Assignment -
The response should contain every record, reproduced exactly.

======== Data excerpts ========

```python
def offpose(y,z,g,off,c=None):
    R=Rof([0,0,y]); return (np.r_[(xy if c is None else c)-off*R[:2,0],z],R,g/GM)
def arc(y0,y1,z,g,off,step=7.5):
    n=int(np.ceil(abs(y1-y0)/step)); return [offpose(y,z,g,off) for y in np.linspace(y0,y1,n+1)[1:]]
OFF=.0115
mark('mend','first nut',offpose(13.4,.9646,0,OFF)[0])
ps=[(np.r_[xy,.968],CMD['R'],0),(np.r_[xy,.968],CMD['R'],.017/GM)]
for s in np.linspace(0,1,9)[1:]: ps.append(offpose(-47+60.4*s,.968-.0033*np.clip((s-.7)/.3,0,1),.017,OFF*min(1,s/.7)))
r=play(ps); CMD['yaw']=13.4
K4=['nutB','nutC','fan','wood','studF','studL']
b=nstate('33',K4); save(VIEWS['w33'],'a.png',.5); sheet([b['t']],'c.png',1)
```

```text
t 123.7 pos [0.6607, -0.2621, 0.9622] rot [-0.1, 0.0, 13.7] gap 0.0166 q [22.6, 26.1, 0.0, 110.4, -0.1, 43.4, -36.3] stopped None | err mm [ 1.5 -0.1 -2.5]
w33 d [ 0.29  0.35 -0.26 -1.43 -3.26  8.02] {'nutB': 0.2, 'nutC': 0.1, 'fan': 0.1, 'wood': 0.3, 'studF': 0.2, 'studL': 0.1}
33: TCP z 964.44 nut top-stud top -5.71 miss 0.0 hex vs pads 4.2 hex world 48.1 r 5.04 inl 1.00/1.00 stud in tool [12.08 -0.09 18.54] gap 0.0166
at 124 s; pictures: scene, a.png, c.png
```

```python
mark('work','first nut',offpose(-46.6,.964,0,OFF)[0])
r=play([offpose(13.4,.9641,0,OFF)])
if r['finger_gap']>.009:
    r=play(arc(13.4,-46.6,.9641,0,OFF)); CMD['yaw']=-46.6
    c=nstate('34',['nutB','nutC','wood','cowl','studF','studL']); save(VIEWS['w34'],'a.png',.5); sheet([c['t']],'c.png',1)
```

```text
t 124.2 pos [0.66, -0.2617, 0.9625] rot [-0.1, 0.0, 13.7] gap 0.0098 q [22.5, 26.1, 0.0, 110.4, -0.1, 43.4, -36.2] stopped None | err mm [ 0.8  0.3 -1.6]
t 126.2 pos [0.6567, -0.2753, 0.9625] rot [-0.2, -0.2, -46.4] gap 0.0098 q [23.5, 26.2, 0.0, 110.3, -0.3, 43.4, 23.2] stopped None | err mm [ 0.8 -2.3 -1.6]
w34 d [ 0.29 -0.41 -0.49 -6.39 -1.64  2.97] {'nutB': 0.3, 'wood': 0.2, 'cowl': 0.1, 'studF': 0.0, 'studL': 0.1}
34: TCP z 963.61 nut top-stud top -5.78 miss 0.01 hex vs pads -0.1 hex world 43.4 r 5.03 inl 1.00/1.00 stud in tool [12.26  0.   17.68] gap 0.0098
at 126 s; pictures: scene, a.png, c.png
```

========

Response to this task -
```python
def offpose(y,z,g,off,c=None):
    R=Rof([0,0,y]); return (np.r_[(xy if c is None else c)-off*R[:2,0],z],R,g/GM)
def arc(y0,y1,z,g,off,step=7.5):
    n=int(np.ceil(abs(y1-y0)/step)); return [offpose(y,z,g,off) for y in np.linspace(y0,y1,n+1)[1:]]
OFF=.0115
mark('mend','first nut',offpose(13.4,.9646,0,OFF)[0])
ps=[(np.r_[xy,.968],CMD['R'],0),(np.r_[xy,.968],CMD['R'],.017/GM)]
for s in np.linspace(0,1,9)[1:]: ps.append(offpose(-47+60.4*s,.968-.0033*np.clip((s-.7)/.3,0,1),.017,OFF*min(1,s/.7)))
r=play(ps); CMD['yaw']=13.4
K4=['nutB','nutC','fan','wood','studF','studL']
b=nstate('33',K4); save(VIEWS['w33'],'a.png',.5); sheet([b['t']],'c.png',1)
```

```text
t 123.7 pos [0.6607, -0.2621, 0.9622] rot [-0.1, 0.0, 13.7] gap 0.0166 q [22.6, 26.1, 0.0, 110.4, -0.1, 43.4, -36.3] stopped None | err mm [ 1.5 -0.1 -2.5]
w33 d [ 0.29  0.35 -0.26 -1.43 -3.26  8.02] {'nutB': 0.2, 'nutC': 0.1, 'fan': 0.1, 'wood': 0.3, 'studF': 0.2, 'studL': 0.1}
33: TCP z 964.44 nut top-stud top -5.71 miss 0.0 hex vs pads 4.2 hex world 48.1 r 5.04 inl 1.00/1.00 stud in tool [12.08 -0.09 18.54] gap 0.0166
at 124 s; pictures: scene, a.png, c.png
```

```python
mark('work','first nut',offpose(-46.6,.964,0,OFF)[0])
r=play([offpose(13.4,.9641,0,OFF)])
if r['finger_gap']>.009:
    r=play(arc(13.4,-46.6,.9641,0,OFF)); CMD['yaw']=-46.6
    c=nstate('34',['nutB','nutC','wood','cowl','studF','studL']); save(VIEWS['w34'],'a.png',.5); sheet([c['t']],'c.png',1)
```

```text
t 124.2 pos [0.66, -0.2617, 0.9625] rot [-0.1, 0.0, 13.7] gap 0.0098 q [22.5, 26.1, 0.0, 110.4, -0.1, 43.4, -36.2] stopped None | err mm [ 0.8  0.3 -1.6]
t 126.2 pos [0.6567, -0.2753, 0.9625] rot [-0.2, -0.2, -46.4] gap 0.0098 q [23.5, 26.2, 0.0, 110.3, -0.3, 43.4, 23.2] stopped None | err mm [ 0.8 -2.3 -1.6]
w34 d [ 0.29 -0.41 -0.49 -6.39 -1.64  2.97] {'nutB': 0.3, 'wood': 0.2, 'cowl': 0.1, 'studF': 0.0, 'studL': 0.1}
34: TCP z 963.61 nut top-stud top -5.78 miss 0.01 hex vs pads -0.1 hex world 43.4 r 5.03 inl 1.00/1.00 stud in tool [12.26  0.   17.68] gap 0.0098
at 126 s; pictures: scene, a.png, c.png
```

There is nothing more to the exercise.